No mundo ideal, não perderíamos as pessoas que admiramos para que nunca sentíssemos por elas nenhuma ponta de desilusão. Isso em qualquer escala, nível ou grau de afinidade. A admiração é um combustível que move uma série de bons sentimentos. E as pessoas desprovidas dela acabam por perder um pouco do charme que é viver.

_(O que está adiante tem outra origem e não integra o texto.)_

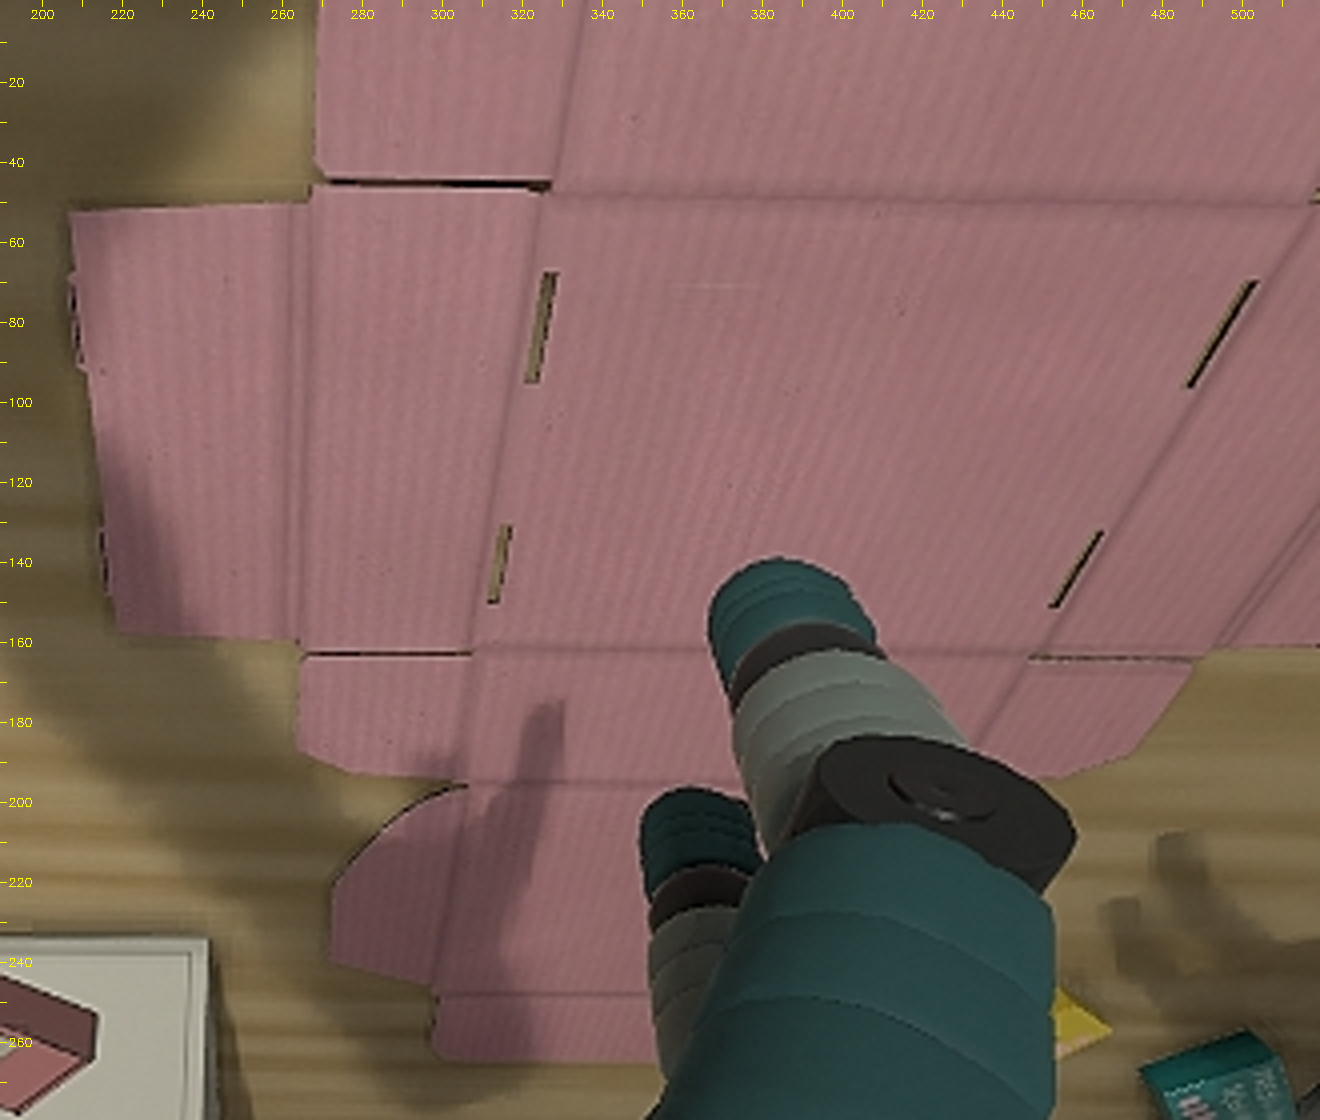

Para tentar amenizar uma dor dessas, peguei uma cerveja e fui pro quarto escrever. Ela estava quente, mas eu nem me importei porque por dentro eu estava fria. Mãos geladas, coração pálido. Descobri no segundo parágrafo que talvez eu seja feita para aproveitar o que de melhor a tristeza tem a oferecer em sua gama de serviços. Como se a tristeza fosse uma roupa que me caísse perfeitamente sem que eu tivesse que me preocupar com a etiqueta. Ela me cabe tão bem que entre as curvas sobram apenas lugar para as letras.

E algumas delas você lê agora.

O bom de ser assim, suscetível às palavras (e porque não dizer escrava delas?) é que o mundo se desenha mais fácil. É como se ao redigir fosse possível construir um manual de instruções do universo. Com o tempo, fui aprendendo a ler os sentimentos e entendê-los melhor. Não confundo mágoa com angústia, tristeza com decepção, agilidade com morosidade, procrastinação com preguiça, embriaguez com tempero líquido. Identificando essas fases, ao escrever, apenas as coloco pra fora. Me livro mesmo. Dou a elas a chance de me atormentarem para que uma folha em branco ganhe algum tipo de pigmento.

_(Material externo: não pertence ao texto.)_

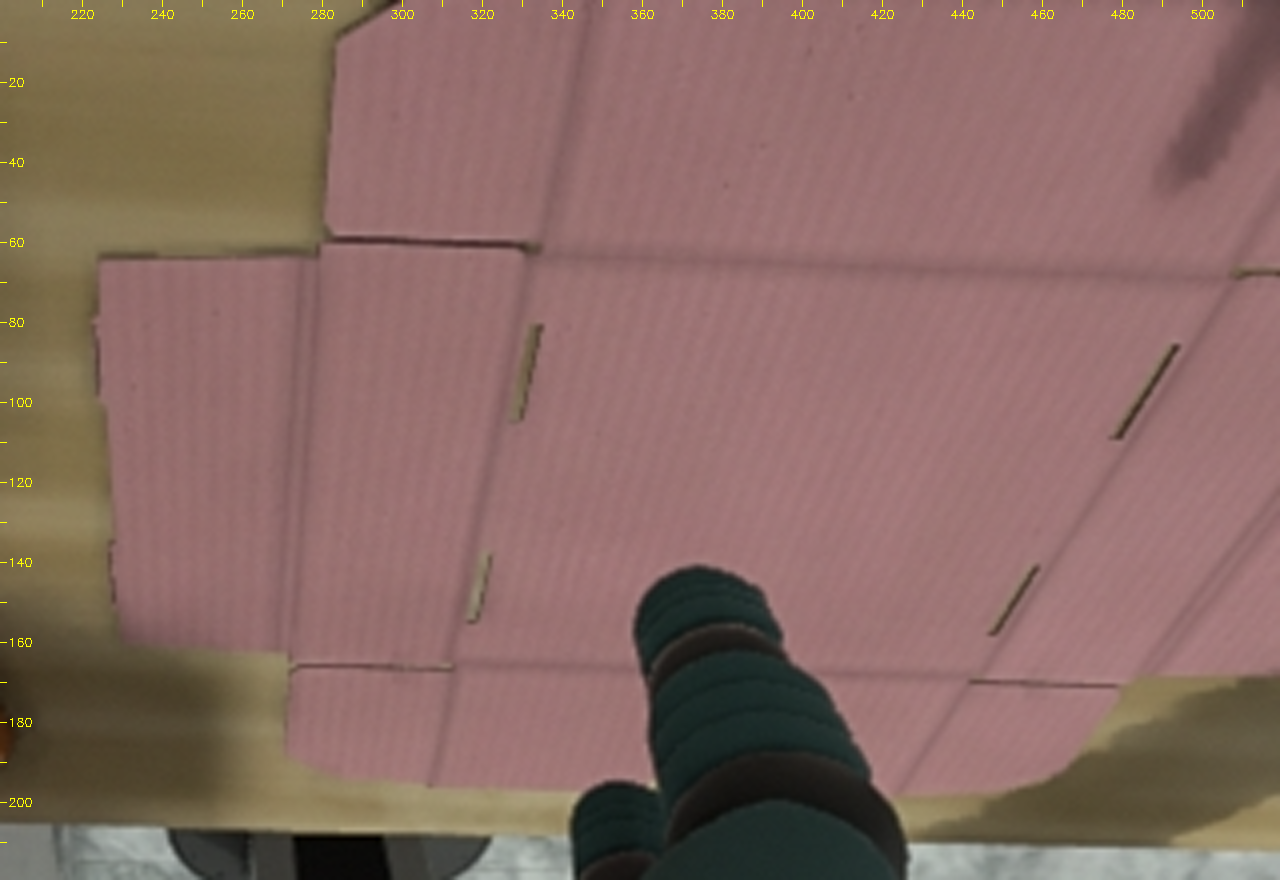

Eu talvez escreva para descrever assim como escrevo para desabafar ou desabar, mesmo que para quem leia esse início de frase soe como uma redundância. Pessoas que são assim como eu também são felizes. Não pense que a amargura aparente consiga apagar os momentos em que o contentamento mostra alguma possibilidade. Nós, pessoas que justificam a invenção do whisky, também conseguimos diferenciar felicidade e alegria, por incrível que pareça.

Com o tempo o tempo passa. E a passagem dele vem acompanhada de um vendaval que enche os olhos de terra impedindo que você veja logo ali na frente um orelhão. Isso mesmo, esses telefones públicos antigos cujos celulares motivaram o velório. E caso você consiga vê-lo não terá uma ficha sequer para utilizar esse artigo de museu. Mas, caso a sorte lhe seja companheira, me diz uma coisa: para quem você ligaria?

Metáforas, estórias, anedotas e tudo mais à parte, eu acho que eu não ligaria para ninguém, pois creio que ando ligando para muita coisa. Parece bobo “se importar”, não é mesmo? É tanta coisa que “dizem ser” mais importante. É tanta causa para brigar. É tanta vida para cuidar. É tanto ‘tanto’ disfarçando o nada.

Quando houver dúvidas de que talvez não haja algo para dizer, lembre-se de que existe muito para sentir, e sempre que o sentir prevalecer algo precisará ser dito.

Ou seja, algo precisa ser dito a todo instante.

Essa é só uma descrição floreada de um dia. Não qualquer dia, na realidade. É mais sobre um domingo de sol que entardeceu sem brilho. Ou ainda, sobre um domingo soturno que não revelou nenhuma luminosidade. Alguns Domingos são desse jeito, eles têm significado.

E assim, como uma cena controversa que ninguém espera, tivemos um triste 15 de setembro.

E que, incrivelmente, nem domingo era.